Sommet « Africa Forward » : « On se sent un peu mis à l’écart », ironisent des acteurs de la société civile
Regard critique
L’évènement de dimanche, intitulé Pavillon de la création et de l’innovation sociale, réunit une cinquantaine d’organisations panafricaines et françaises. Il a été organisé par la Fondation de l’innovation pour la démocratie, dirigée par le politologue et historien Achille Mbembe. Ce proche d’Emmanuel Macron avait déjà été chargé d’orchestrer en 2022 le sommet Afrique-France de Montpellier avec les diasporas et de jeunes Africains. L’intellectuel camerounais conserve néanmoins un regard critique sur la politique postcoloniale de la France.
Parmi les participants de cet évènement, certains jugent très sévèrement le bilan du président français, qui avait promis une “relation renouvelée” entre les pays africains et la France, plus juste et débarrassée du bagage colonial, et qui a réaffirmé dimanche depuis Nairobi qu’il n’y avait plus de « pré carré » français en Afrique francophone.
« Son agenda était de dépasser ce que j’appelle l’économie d’empire pour aller vers une économie d’entreprises, tournée vers les jeunes entrepreneurs, les diasporas et le numérique », analyse l’économiste togolais Kako Nubukpo. « Mais aujourd’hui, force est de constater que l’économie d’empire est toujours là, avec le franc CFA, l’importance des grands groupes comme Bolloré, Vinci ou Eiffage dans l’Afrique francophone », déplore-t-il. « Certaines de ses actions ont eu un fort impact médiatique, comme la restitution d’œuvres d’art. Mais au-delà de la dimension symbolique, on ne voit pas de véritable changement. Pour moi, organiser un sommet symbolisant le renouveau de la relation avec l’Afrique dans un pays anglophone s’apparente à un travestissement », conclut-il.

D’autres chercheurs, comme Amandine Gnanguênon, s’interrogent quant à eux sur le message de ce type de sommets, présentés comme bilatéraux alors qu’ils mettent sur la même échelle un pays et tout un continent. « Cette problématique n’est pas limitée à la France, tout le monde veut son sommet avec l’Afrique : la Chine, la Russie, l’Inde, la Turquie… Mais il y a clairement un problème d’équilibre. Aujourd’hui, l’Afrique est extrêmement courtisée. Pourquoi les dirigeants africains n’organisent-ils pas eux-mêmes ce type d’événements selon leurs agendas ? », interroge la spécialiste française.
Des chercheurs à l’écart
Au terme de la journée, les participants des panels ont finalisé un livre blanc sur les six thématiques abordées, dans le but d’orienter les décisions des dirigeants.

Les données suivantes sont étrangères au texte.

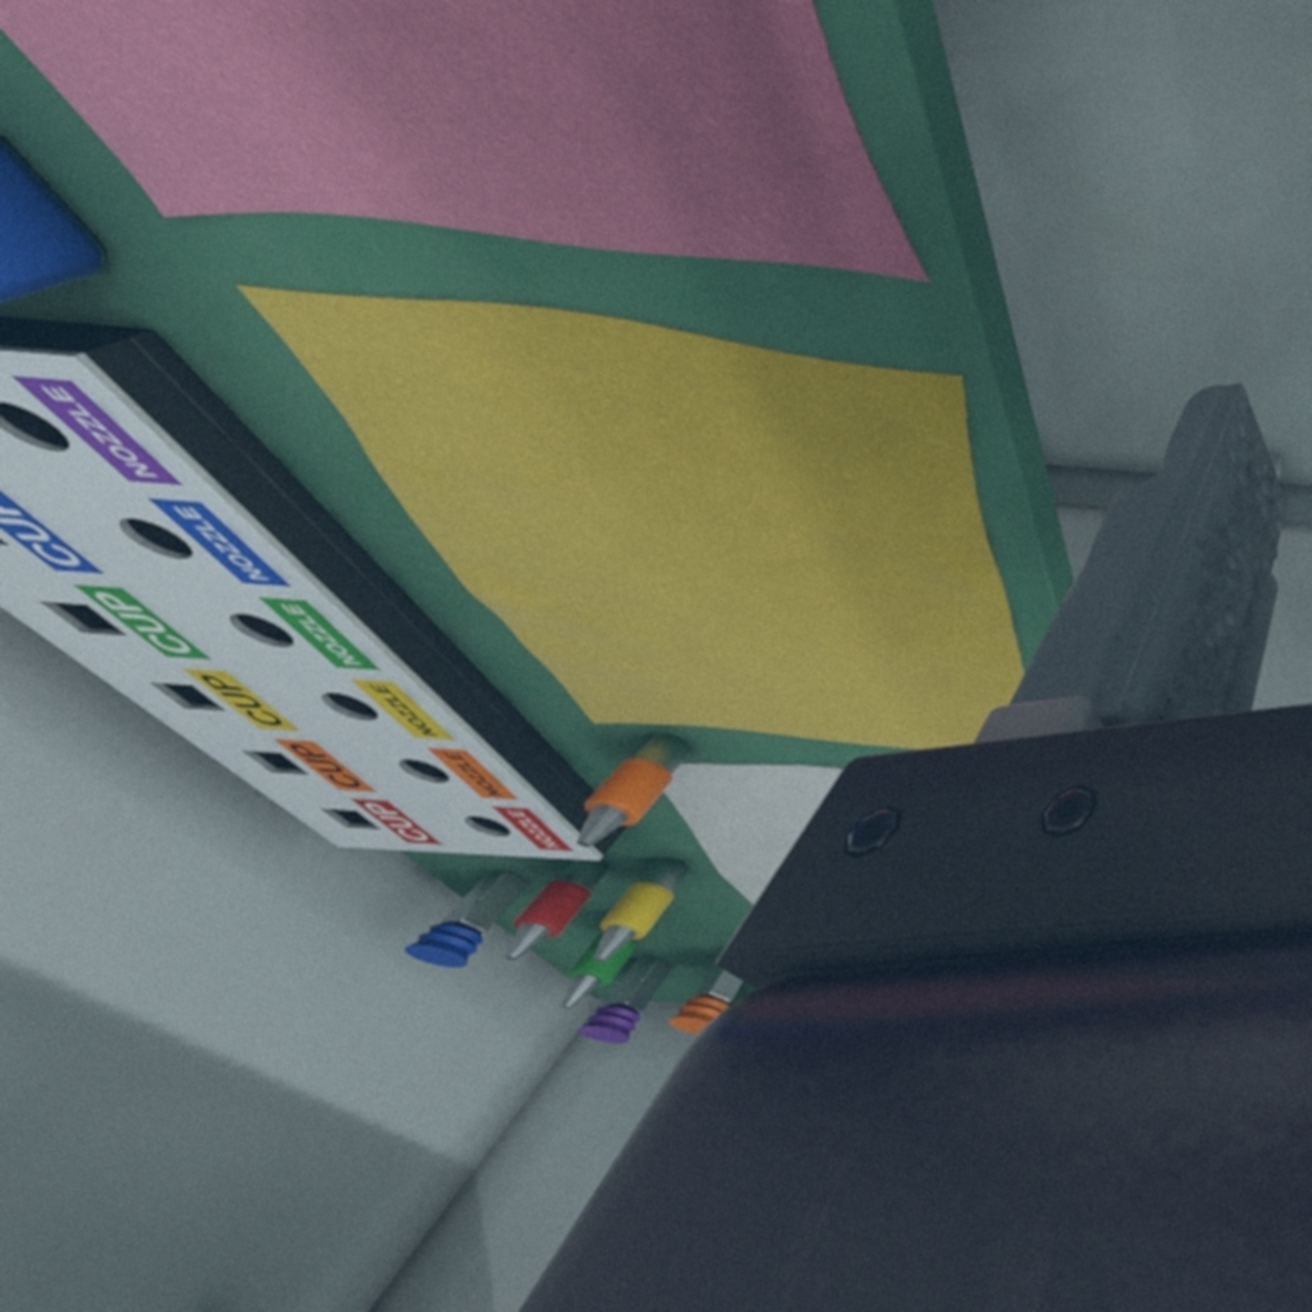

Ce document a été remis lundi matin à Emmanuel Macron et William Ruto avant le lancement officiel du sommet « Africa Forward ».
Mais peut-il avoir un impact ?
“Nous sommes très impliqués et nous sommes contents de faire ce travail”, assure Nadine Machikou, intervenante lors du panel sur l’avenir de la solidarité internationale. “Mais nous ne sommes pas dupes. Nous savons que bien souvent les propositions de la société civile ne sont pas mises en application par les décideurs », déplore-t-elle.
« L’évènement de dimanche n’était pas inclus dans le programme officiel du sommet, donc forcément on se sent un peu mis à l’écart », ironise Amandine Gnanguênon. « Mais il a le mérite de permettre aux acteurs de la société civile d’être présents autour de l’évènement et d’agrandir nos réseaux », poursuit la chercheuse.
À défaut d’y participer activement, la spécialiste des politiques africaines a obtenu une accréditation pour assister aux conférences du sommet “Africa Forward”. D’autres chercheurs confient ne pas avoir eu cette chance, l’accès ayant été réservé en priorité aux acteurs économiques.